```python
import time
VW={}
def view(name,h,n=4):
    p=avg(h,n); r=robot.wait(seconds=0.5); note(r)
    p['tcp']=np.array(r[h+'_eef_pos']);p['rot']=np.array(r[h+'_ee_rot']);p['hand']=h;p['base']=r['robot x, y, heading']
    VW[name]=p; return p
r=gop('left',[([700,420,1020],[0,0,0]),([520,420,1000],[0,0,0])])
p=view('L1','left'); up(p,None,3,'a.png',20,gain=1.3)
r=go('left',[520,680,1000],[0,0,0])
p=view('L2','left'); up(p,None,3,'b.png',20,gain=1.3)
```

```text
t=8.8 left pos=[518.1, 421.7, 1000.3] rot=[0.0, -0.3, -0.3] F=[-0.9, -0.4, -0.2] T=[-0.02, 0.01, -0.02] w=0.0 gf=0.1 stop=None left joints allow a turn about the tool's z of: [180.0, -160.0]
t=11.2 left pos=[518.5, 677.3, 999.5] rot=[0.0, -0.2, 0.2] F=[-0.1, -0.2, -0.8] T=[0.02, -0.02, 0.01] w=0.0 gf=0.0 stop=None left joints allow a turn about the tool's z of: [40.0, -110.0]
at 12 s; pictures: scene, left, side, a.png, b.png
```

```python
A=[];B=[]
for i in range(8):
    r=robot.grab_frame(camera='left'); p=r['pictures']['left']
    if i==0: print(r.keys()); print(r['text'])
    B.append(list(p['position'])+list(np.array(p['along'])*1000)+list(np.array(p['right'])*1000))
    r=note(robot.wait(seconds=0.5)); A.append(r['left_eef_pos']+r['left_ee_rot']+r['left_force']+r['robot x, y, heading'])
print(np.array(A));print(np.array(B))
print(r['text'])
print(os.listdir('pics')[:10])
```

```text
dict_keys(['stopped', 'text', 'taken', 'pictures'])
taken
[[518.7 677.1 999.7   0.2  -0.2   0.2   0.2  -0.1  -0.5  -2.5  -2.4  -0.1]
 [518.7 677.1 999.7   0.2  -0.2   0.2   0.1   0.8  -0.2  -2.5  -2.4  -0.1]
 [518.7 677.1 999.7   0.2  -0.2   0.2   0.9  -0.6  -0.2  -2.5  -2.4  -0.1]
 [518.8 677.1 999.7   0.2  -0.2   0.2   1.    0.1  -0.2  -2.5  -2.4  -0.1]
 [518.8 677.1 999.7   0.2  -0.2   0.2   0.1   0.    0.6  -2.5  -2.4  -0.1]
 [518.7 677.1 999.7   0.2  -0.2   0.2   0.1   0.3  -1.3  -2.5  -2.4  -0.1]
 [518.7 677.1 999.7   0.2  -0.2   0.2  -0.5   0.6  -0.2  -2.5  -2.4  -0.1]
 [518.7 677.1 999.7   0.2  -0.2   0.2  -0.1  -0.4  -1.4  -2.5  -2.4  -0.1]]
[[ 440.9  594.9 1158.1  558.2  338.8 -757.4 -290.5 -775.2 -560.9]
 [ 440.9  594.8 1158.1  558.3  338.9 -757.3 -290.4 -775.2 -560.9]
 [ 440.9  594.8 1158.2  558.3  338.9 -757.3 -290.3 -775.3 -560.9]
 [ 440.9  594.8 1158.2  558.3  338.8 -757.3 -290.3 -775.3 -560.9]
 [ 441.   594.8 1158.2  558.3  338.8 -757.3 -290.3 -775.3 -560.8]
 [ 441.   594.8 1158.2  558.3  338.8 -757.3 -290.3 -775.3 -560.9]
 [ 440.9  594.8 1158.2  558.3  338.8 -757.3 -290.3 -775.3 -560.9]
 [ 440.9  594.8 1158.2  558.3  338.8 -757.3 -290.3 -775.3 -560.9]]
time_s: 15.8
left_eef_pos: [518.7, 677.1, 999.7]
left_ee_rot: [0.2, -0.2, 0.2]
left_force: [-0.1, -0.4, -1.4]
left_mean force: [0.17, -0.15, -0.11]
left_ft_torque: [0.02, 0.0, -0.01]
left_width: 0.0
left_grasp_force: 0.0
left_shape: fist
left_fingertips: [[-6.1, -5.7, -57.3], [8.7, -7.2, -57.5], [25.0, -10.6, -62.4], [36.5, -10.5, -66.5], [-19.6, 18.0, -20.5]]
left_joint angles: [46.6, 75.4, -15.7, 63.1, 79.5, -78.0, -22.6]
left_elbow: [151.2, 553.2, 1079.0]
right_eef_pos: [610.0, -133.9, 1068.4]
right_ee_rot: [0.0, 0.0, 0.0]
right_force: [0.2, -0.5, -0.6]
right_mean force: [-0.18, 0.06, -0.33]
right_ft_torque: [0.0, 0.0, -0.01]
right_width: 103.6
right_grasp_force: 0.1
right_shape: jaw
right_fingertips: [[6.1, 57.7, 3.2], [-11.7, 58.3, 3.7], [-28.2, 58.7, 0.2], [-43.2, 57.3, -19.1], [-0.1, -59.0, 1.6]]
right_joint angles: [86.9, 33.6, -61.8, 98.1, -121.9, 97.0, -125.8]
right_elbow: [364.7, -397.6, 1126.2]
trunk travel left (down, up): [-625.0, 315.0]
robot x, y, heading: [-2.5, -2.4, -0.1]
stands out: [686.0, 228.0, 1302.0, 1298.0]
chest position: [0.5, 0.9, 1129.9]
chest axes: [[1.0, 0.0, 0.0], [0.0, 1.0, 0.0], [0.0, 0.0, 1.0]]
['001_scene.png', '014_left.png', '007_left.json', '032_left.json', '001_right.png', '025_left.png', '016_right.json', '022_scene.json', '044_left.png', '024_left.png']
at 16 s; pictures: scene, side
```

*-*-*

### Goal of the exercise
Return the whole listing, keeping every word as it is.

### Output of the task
```python
import time
VW={}
def view(name,h,n=4):
    p=avg(h,n); r=robot.wait(seconds=0.5); note(r)
    p['tcp']=np.array(r[h+'_eef_pos']);p['rot']=np.array(r[h+'_ee_rot']);p['hand']=h;p['base']=r['robot x, y, heading']
    VW[name]=p; return p
r=gop('left',[([700,420,1020],[0,0,0]),([520,420,1000],[0,0,0])])
p=view('L1','left'); up(p,None,3,'a.png',20,gain=1.3)
r=go('left',[520,680,1000],[0,0,0])
p=view('L2','left'); up(p,None,3,'b.png',20,gain=1.3)
```

```text
t=8.8 left pos=[518.1, 421.7, 1000.3] rot=[0.0, -0.3, -0.3] F=[-0.9, -0.4, -0.2] T=[-0.02, 0.01, -0.02] w=0.0 gf=0.1 stop=None left joints allow a turn about the tool's z of: [180.0, -160.0]
t=11.2 left pos=[518.5, 677.3, 999.5] rot=[0.0, -0.2, 0.2] F=[-0.1, -0.2, -0.8] T=[0.02, -0.02, 0.01] w=0.0 gf=0.0 stop=None left joints allow a turn about the tool's z of: [40.0, -110.0]
at 12 s; pictures: scene, left, side, a.png, b.png
```

```python
A=[];B=[]
for i in range(8):
    r=robot.grab_frame(camera='left'); p=r['pictures']['left']
    if i==0: print(r.keys()); print(r['text'])
    B.append(list(p['position'])+list(np.array(p['along'])*1000)+list(np.array(p['right'])*1000))
    r=note(robot.wait(seconds=0.5)); A.append(r['left_eef_pos']+r['left_ee_rot']+r['left_force']+r['robot x, y, heading'])
print(np.array(A));print(np.array(B))
print(r['text'])
print(os.listdir('pics')[:10])
```

```text
dict_keys(['stopped', 'text', 'taken', 'pictures'])
taken
[[518.7 677.1 999.7   0.2  -0.2   0.2   0.2  -0.1  -0.5  -2.5  -2.4  -0.1]
 [518.7 677.1 999.7   0.2  -0.2   0.2   0.1   0.8  -0.2  -2.5  -2.4  -0.1]
 [518.7 677.1 999.7   0.2  -0.2   0.2   0.9  -0.6  -0.2  -2.5  -2.4  -0.1]
 [518.8 677.1 999.7   0.2  -0.2   0.2   1.    0.1  -0.2  -2.5  -2.4  -0.1]
 [518.8 677.1 999.7   0.2  -0.2   0.2   0.1   0.    0.6  -2.5  -2.4  -0.1]
 [518.7 677.1 999.7   0.2  -0.2   0.2   0.1   0.3  -1.3  -2.5  -2.4  -0.1]
 [518.7 677.1 999.7   0.2  -0.2   0.2  -0.5   0.6  -0.2  -2.5  -2.4  -0.1]
 [518.7 677.1 999.7   0.2  -0.2   0.2  -0.1  -0.4  -1.4  -2.5  -2.4  -0.1]]
[[ 440.9  594.9 1158.1  558.2  338.8 -757.4 -290.5 -775.2 -560.9]
 [ 440.9  594.8 1158.1  558.3  338.9 -757.3 -290.4 -775.2 -560.9]
 [ 440.9  594.8 1158.2  558.3  338.9 -757.3 -290.3 -775.3 -560.9]
 [ 440.9  594.8 1158.2  558.3  338.8 -757.3 -290.3 -775.3 -560.9]
 [ 441.   594.8 1158.2  558.3  338.8 -757.3 -290.3 -775.3 -560.8]
 [ 441.   594.8 1158.2  558.3  338.8 -757.3 -290.3 -775.3 -560.9]
 [ 440.9  594.8 1158.2  558.3  338.8 -757.3 -290.3 -775.3 -560.9]
 [ 440.9  594.8 1158.2  558.3  338.8 -757.3 -290.3 -775.3 -560.9]]
time_s: 15.8
left_eef_pos: [518.7, 677.1, 999.7]
left_ee_rot: [0.2, -0.2, 0.2]
left_force: [-0.1, -0.4, -1.4]
left_mean force: [0.17, -0.15, -0.11]
left_ft_torque: [0.02, 0.0, -0.01]
left_width: 0.0
left_grasp_force: 0.0
left_shape: fist
left_fingertips: [[-6.1, -5.7, -57.3], [8.7, -7.2, -57.5], [25.0, -10.6, -62.4], [36.5, -10.5, -66.5], [-19.6, 18.0, -20.5]]
left_joint angles: [46.6, 75.4, -15.7, 63.1, 79.5, -78.0, -22.6]
left_elbow: [151.2, 553.2, 1079.0]
right_eef_pos: [610.0, -133.9, 1068.4]
right_ee_rot: [0.0, 0.0, 0.0]
right_force: [0.2, -0.5, -0.6]
right_mean force: [-0.18, 0.06, -0.33]
right_ft_torque: [0.0, 0.0, -0.01]
right_width: 103.6
right_grasp_force: 0.1
right_shape: jaw
right_fingertips: [[6.1, 57.7, 3.2], [-11.7, 58.3, 3.7], [-28.2, 58.7, 0.2], [-43.2, 57.3, -19.1], [-0.1, -59.0, 1.6]]
right_joint angles: [86.9, 33.6, -61.8, 98.1, -121.9, 97.0, -125.8]
right_elbow: [364.7, -397.6, 1126.2]
trunk travel left (down, up): [-625.0, 315.0]
robot x, y, heading: [-2.5, -2.4, -0.1]
stands out: [686.0, 228.0, 1302.0, 1298.0]
chest position: [0.5, 0.9, 1129.9]
chest axes: [[1.0, 0.0, 0.0], [0.0, 1.0, 0.0], [0.0, 0.0, 1.0]]
['001_scene.png', '014_left.png', '007_left.json', '032_left.json', '001_right.png', '025_left.png', '016_right.json', '022_scene.json', '044_left.png', '024_left.png']
at 16 s; pictures: scene, side
```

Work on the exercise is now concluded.